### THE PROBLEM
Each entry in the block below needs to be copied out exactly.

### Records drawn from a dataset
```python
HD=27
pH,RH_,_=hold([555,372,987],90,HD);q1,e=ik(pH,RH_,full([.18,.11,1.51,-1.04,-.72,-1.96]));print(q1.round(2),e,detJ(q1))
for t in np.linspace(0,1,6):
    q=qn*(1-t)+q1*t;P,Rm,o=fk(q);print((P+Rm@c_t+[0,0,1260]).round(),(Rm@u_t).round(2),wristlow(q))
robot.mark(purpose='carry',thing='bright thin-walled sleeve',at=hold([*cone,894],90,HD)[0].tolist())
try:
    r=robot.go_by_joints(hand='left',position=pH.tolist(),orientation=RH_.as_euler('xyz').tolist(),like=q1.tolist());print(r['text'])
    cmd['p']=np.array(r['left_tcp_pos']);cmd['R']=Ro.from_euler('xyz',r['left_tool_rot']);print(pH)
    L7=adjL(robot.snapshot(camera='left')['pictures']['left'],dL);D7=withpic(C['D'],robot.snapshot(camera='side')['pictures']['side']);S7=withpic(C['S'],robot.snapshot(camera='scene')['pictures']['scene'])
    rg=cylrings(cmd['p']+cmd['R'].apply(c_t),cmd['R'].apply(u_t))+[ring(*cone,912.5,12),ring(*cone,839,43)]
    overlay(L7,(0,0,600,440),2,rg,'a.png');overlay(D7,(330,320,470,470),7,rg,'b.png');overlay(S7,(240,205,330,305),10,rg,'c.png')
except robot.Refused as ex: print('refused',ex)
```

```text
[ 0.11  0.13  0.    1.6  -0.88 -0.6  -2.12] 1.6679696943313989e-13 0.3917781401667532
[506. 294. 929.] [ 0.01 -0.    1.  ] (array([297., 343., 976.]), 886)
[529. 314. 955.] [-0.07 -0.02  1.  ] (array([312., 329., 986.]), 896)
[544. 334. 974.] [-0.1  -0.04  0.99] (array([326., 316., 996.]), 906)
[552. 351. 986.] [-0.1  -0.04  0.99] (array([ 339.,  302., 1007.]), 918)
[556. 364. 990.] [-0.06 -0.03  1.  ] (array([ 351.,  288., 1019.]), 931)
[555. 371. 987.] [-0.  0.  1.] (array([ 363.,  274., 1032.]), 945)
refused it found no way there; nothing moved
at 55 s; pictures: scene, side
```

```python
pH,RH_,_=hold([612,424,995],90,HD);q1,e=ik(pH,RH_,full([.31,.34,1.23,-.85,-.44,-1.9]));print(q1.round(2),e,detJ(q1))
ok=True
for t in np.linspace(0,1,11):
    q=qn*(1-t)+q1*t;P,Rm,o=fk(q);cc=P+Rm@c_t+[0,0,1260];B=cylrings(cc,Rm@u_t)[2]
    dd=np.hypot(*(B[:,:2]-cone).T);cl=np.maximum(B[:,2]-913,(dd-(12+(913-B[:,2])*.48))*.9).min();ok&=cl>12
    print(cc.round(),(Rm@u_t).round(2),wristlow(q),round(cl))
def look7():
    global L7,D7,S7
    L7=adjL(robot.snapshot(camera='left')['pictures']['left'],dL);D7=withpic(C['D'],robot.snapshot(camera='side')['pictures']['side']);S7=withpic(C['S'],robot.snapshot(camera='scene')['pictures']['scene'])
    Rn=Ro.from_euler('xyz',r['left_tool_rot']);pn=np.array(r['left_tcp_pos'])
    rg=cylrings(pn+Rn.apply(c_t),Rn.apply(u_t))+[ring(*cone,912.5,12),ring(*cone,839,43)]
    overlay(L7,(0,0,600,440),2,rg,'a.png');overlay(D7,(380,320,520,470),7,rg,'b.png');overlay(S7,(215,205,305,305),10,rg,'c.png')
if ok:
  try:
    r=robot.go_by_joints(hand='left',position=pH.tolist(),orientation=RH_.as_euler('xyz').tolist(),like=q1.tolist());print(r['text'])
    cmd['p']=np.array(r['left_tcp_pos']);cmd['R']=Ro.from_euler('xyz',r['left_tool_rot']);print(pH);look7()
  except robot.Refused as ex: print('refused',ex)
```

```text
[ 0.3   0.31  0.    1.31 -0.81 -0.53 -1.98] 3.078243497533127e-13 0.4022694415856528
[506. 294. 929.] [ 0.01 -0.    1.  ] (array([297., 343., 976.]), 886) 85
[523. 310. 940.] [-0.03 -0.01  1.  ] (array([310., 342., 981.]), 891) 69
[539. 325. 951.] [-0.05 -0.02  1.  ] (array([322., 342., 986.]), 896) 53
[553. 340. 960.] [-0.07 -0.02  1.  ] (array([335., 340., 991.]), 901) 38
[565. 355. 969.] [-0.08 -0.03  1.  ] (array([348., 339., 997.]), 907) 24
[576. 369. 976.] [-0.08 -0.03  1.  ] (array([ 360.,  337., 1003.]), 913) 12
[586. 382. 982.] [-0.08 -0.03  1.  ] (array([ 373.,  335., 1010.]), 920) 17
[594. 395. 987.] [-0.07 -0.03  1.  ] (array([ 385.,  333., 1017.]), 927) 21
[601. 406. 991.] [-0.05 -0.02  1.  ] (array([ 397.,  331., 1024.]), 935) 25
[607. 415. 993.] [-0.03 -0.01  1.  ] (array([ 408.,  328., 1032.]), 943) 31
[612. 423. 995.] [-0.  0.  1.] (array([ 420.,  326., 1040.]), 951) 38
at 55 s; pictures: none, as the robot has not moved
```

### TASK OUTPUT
```python
HD=27
pH,RH_,_=hold([555,372,987],90,HD);q1,e=ik(pH,RH_,full([.18,.11,1.51,-1.04,-.72,-1.96]));print(q1.round(2),e,detJ(q1))
for t in np.linspace(0,1,6):
    q=qn*(1-t)+q1*t;P,Rm,o=fk(q);print((P+Rm@c_t+[0,0,1260]).round(),(Rm@u_t).round(2),wristlow(q))
robot.mark(purpose='carry',thing='bright thin-walled sleeve',at=hold([*cone,894],90,HD)[0].tolist())
try:
    r=robot.go_by_joints(hand='left',position=pH.tolist(),orientation=RH_.as_euler('xyz').tolist(),like=q1.tolist());print(r['text'])
    cmd['p']=np.array(r['left_tcp_pos']);cmd['R']=Ro.from_euler('xyz',r['left_tool_rot']);print(pH)
    L7=adjL(robot.snapshot(camera='left')['pictures']['left'],dL);D7=withpic(C['D'],robot.snapshot(camera='side')['pictures']['side']);S7=withpic(C['S'],robot.snapshot(camera='scene')['pictures']['scene'])
    rg=cylrings(cmd['p']+cmd['R'].apply(c_t),cmd['R'].apply(u_t))+[ring(*cone,912.5,12),ring(*cone,839,43)]
    overlay(L7,(0,0,600,440),2,rg,'a.png');overlay(D7,(330,320,470,470),7,rg,'b.png');overlay(S7,(240,205,330,305),10,rg,'c.png')
except robot.Refused as ex: print('refused',ex)
```

```text
[ 0.11  0.13  0.    1.6  -0.88 -0.6  -2.12] 1.6679696943313989e-13 0.3917781401667532
[506. 294. 929.] [ 0.01 -0.    1.  ] (array([297., 343., 976.]), 886)
[529. 314. 955.] [-0.07 -0.02  1.  ] (array([312., 329., 986.]), 896)
[544. 334. 974.] [-0.1  -0.04  0.99] (array([326., 316., 996.]), 906)
[552. 351. 986.] [-0.1  -0.04  0.99] (array([ 339.,  302., 1007.]), 918)
[556. 364. 990.] [-0.06 -0.03  1.  ] (array([ 351.,  288., 1019.]), 931)
[555. 371. 987.] [-0.  0.  1.] (array([ 363.,  274., 1032.]), 945)
refused it found no way there; nothing moved
at 55 s; pictures: scene, side
```

```python
pH,RH_,_=hold([612,424,995],90,HD);q1,e=ik(pH,RH_,full([.31,.34,1.23,-.85,-.44,-1.9]));print(q1.round(2),e,detJ(q1))
ok=True
for t in np.linspace(0,1,11):
    q=qn*(1-t)+q1*t;P,Rm,o=fk(q);cc=P+Rm@c_t+[0,0,1260];B=cylrings(cc,Rm@u_t)[2]
    dd=np.hypot(*(B[:,:2]-cone).T);cl=np.maximum(B[:,2]-913,(dd-(12+(913-B[:,2])*.48))*.9).min();ok&=cl>12
    print(cc.round(),(Rm@u_t).round(2),wristlow(q),round(cl))
def look7():
    global L7,D7,S7
    L7=adjL(robot.snapshot(camera='left')['pictures']['left'],dL);D7=withpic(C['D'],robot.snapshot(camera='side')['pictures']['side']);S7=withpic(C['S'],robot.snapshot(camera='scene')['pictures']['scene'])
    Rn=Ro.from_euler('xyz',r['left_tool_rot']);pn=np.array(r['left_tcp_pos'])
    rg=cylrings(pn+Rn.apply(c_t),Rn.apply(u_t))+[ring(*cone,912.5,12),ring(*cone,839,43)]
    overlay(L7,(0,0,600,440),2,rg,'a.png');overlay(D7,(380,320,520,470),7,rg,'b.png');overlay(S7,(215,205,305,305),10,rg,'c.png')
if ok:
  try:
    r=robot.go_by_joints(hand='left',position=pH.tolist(),orientation=RH_.as_euler('xyz').tolist(),like=q1.tolist());print(r['text'])
    cmd['p']=np.array(r['left_tcp_pos']);cmd['R']=Ro.from_euler('xyz',r['left_tool_rot']);print(pH);look7()
  except robot.Refused as ex: print('refused',ex)
```

```text
[ 0.3   0.31  0.    1.31 -0.81 -0.53 -1.98] 3.078243497533127e-13 0.4022694415856528
[506. 294. 929.] [ 0.01 -0.    1.  ] (array([297., 343., 976.]), 886) 85
[523. 310. 940.] [-0.03 -0.01  1.  ] (array([310., 342., 981.]), 891) 69
[539. 325. 951.] [-0.05 -0.02  1.  ] (array([322., 342., 986.]), 896) 53
[553. 340. 960.] [-0.07 -0.02  1.  ] (array([335., 340., 991.]), 901) 38
[565. 355. 969.] [-0.08 -0.03  1.  ] (array([348., 339., 997.]), 907) 24
[576. 369. 976.] [-0.08 -0.03  1.  ] (array([ 360.,  337., 1003.]), 913) 12
[586. 382. 982.] [-0.08 -0.03  1.  ] (array([ 373.,  335., 1010.]), 920) 17
[594. 395. 987.] [-0.07 -0.03  1.  ] (array([ 385.,  333., 1017.]), 927) 21
[601. 406. 991.] [-0.05 -0.02  1.  ] (array([ 397.,  331., 1024.]), 935) 25
[607. 415. 993.] [-0.03 -0.01  1.  ] (array([ 408.,  328., 1032.]), 943) 31
[612. 423. 995.] [-0.  0.  1.] (array([ 420.,  326., 1040.]), 951) 38
at 55 s; pictures: none, as the robot has not moved
```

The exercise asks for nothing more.